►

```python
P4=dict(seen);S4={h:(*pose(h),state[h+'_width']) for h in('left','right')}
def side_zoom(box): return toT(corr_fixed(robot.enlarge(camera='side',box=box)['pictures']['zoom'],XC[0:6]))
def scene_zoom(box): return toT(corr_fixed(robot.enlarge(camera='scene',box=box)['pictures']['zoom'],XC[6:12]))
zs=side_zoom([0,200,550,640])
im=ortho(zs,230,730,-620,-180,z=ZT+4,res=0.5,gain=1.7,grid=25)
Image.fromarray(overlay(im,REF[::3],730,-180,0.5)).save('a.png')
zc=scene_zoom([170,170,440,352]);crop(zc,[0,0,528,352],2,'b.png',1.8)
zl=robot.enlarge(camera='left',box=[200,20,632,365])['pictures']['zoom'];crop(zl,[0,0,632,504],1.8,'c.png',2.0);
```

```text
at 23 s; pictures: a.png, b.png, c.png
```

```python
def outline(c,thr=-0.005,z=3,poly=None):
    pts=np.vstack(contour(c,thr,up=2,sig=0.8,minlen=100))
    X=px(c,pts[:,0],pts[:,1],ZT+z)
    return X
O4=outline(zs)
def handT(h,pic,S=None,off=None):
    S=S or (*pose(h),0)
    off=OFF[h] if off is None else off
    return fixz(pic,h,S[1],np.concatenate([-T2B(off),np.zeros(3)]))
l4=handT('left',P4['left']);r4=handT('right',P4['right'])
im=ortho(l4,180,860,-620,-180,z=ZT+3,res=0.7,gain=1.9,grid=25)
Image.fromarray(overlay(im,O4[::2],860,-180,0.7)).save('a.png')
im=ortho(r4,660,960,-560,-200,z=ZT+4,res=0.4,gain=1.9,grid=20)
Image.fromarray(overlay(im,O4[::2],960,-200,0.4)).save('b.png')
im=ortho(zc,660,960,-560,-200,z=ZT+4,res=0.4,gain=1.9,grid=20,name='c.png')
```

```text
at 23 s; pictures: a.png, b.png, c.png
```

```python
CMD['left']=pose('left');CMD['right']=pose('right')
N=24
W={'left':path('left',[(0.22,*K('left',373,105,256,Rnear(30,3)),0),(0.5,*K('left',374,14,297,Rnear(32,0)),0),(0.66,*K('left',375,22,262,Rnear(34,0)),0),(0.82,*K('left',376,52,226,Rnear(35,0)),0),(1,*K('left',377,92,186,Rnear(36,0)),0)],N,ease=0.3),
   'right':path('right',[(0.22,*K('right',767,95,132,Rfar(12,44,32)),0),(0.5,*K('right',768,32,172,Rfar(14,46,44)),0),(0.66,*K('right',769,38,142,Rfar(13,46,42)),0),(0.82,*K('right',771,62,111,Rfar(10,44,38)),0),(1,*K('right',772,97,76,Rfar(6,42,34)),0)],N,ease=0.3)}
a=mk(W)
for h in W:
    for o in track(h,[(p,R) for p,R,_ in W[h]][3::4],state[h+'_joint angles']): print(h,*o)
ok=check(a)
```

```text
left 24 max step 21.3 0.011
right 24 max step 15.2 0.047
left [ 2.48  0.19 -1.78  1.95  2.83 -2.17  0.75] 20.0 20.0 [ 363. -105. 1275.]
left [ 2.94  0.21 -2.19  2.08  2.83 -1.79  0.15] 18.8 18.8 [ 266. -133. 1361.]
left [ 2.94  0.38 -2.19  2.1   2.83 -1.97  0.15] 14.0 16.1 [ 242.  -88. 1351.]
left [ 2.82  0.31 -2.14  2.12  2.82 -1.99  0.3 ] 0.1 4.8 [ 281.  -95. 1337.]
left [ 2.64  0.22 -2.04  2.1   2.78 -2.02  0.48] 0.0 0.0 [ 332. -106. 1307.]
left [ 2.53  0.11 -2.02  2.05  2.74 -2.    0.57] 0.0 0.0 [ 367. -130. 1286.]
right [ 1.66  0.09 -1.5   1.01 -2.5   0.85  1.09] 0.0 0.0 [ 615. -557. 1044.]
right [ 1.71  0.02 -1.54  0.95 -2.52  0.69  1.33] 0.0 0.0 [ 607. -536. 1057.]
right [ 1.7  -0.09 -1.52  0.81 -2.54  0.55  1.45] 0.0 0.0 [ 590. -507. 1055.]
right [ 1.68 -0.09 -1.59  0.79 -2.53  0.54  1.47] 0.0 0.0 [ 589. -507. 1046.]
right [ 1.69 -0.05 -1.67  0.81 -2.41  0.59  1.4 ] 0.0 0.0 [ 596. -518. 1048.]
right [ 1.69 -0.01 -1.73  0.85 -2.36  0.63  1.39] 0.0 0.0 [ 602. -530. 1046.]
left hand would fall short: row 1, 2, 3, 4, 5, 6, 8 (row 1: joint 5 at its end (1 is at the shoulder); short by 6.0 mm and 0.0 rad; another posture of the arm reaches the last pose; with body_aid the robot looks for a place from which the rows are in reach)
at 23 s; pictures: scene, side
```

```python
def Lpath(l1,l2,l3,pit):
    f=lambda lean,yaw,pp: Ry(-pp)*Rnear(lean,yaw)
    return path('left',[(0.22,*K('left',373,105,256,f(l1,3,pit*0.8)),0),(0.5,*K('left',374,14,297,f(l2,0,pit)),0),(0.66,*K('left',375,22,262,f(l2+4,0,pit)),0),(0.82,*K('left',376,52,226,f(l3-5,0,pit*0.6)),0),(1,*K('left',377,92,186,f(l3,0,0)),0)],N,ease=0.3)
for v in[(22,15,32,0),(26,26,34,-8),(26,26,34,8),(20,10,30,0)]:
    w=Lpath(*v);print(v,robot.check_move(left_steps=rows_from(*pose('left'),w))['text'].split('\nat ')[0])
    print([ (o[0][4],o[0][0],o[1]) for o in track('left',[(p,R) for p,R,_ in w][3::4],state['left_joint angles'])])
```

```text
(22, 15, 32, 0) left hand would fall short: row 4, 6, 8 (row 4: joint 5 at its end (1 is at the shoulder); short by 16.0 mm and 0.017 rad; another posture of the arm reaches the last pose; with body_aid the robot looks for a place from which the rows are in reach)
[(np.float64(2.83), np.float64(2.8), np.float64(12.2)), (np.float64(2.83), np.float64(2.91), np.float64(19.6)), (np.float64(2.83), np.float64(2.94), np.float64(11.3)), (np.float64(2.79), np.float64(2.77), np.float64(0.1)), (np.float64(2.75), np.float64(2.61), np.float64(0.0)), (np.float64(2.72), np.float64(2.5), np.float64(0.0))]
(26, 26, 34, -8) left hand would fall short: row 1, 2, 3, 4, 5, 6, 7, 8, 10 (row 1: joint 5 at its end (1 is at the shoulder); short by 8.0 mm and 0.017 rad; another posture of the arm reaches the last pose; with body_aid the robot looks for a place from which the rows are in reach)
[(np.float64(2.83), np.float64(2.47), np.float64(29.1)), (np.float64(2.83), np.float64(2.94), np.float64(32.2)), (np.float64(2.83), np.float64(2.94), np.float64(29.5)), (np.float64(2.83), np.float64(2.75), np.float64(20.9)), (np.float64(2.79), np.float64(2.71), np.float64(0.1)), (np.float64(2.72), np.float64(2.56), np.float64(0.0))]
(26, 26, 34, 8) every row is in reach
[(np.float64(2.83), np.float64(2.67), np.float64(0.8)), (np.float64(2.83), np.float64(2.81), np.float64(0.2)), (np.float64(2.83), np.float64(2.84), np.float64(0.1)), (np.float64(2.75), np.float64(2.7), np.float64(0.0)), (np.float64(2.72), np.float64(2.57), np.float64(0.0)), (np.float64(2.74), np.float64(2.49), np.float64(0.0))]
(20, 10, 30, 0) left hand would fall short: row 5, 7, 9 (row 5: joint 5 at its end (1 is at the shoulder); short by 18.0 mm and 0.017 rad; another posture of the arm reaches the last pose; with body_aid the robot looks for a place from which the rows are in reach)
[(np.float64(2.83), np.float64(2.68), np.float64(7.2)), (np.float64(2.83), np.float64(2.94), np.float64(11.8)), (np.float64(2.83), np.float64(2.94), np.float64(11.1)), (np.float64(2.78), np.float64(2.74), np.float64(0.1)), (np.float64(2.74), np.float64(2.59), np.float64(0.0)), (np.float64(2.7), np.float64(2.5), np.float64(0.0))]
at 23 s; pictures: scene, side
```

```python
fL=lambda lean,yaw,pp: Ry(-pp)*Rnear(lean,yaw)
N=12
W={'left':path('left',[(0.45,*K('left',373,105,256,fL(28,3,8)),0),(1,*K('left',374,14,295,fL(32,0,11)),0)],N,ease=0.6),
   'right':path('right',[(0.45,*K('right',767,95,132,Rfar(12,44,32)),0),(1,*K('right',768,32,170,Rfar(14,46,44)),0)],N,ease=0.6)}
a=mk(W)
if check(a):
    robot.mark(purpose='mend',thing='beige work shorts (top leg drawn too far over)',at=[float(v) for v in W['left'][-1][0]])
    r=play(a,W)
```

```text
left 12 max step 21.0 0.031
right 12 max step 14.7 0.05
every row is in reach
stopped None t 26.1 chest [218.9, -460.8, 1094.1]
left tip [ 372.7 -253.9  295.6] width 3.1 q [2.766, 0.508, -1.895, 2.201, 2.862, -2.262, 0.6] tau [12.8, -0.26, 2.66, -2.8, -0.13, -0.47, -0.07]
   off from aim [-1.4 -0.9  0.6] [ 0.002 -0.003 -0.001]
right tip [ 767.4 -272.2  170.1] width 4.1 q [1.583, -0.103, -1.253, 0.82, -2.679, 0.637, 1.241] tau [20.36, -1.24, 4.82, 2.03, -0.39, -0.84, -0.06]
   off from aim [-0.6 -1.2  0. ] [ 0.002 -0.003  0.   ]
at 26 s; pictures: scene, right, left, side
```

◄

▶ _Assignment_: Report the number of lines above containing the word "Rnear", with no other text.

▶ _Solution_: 3